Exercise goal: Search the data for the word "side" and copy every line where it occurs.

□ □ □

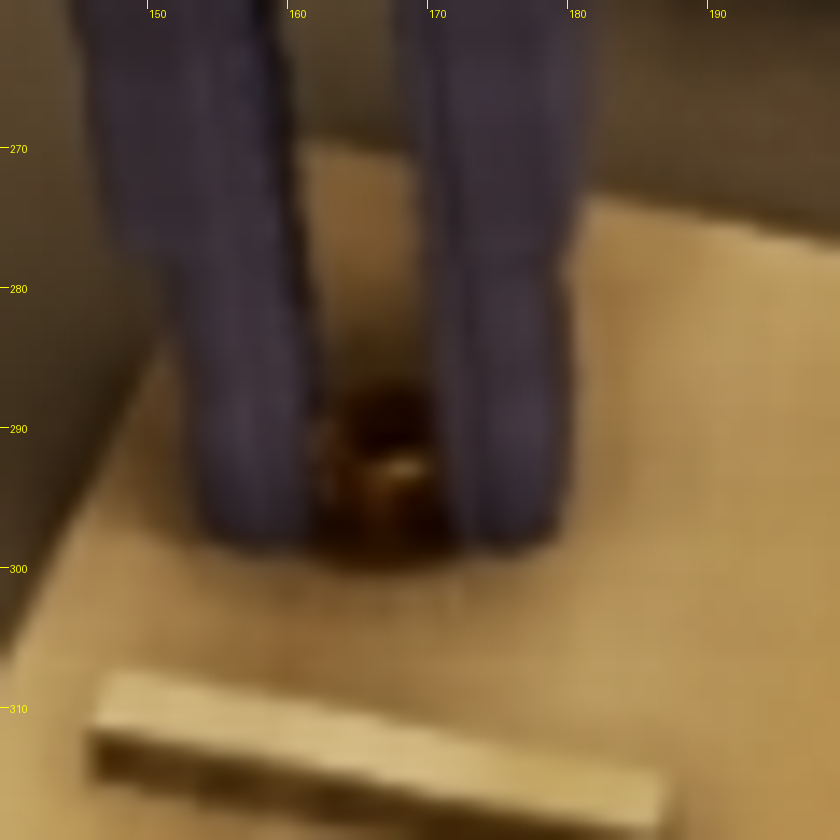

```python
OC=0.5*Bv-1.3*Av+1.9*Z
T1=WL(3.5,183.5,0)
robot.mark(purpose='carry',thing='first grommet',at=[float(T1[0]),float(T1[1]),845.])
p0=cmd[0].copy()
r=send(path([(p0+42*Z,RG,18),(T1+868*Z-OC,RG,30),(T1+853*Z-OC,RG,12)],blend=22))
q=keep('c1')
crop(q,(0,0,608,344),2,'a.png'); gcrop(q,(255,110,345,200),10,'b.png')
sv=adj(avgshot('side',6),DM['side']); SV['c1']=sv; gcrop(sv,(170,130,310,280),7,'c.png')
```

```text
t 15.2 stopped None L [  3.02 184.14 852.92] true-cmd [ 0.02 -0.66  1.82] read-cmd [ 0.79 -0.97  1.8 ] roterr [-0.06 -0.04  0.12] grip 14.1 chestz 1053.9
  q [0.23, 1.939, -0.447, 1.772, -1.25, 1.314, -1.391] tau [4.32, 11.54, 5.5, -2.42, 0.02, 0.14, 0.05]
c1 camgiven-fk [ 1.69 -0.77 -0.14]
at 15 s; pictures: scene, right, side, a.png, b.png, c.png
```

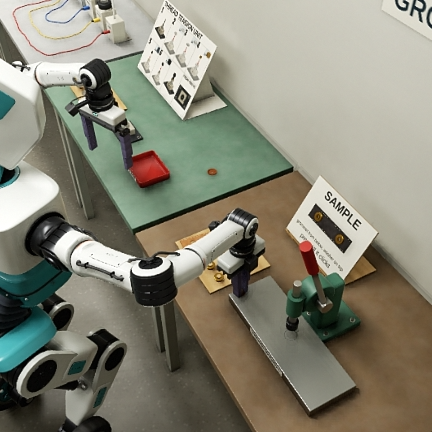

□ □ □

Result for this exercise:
sv=adj(avgshot('side',6),DM['side']); SV['c1']=sv; gcrop(sv,(170,130,310,280),7,'c.png')
at 15 s; pictures: scene, right, side, a.png, b.png, c.png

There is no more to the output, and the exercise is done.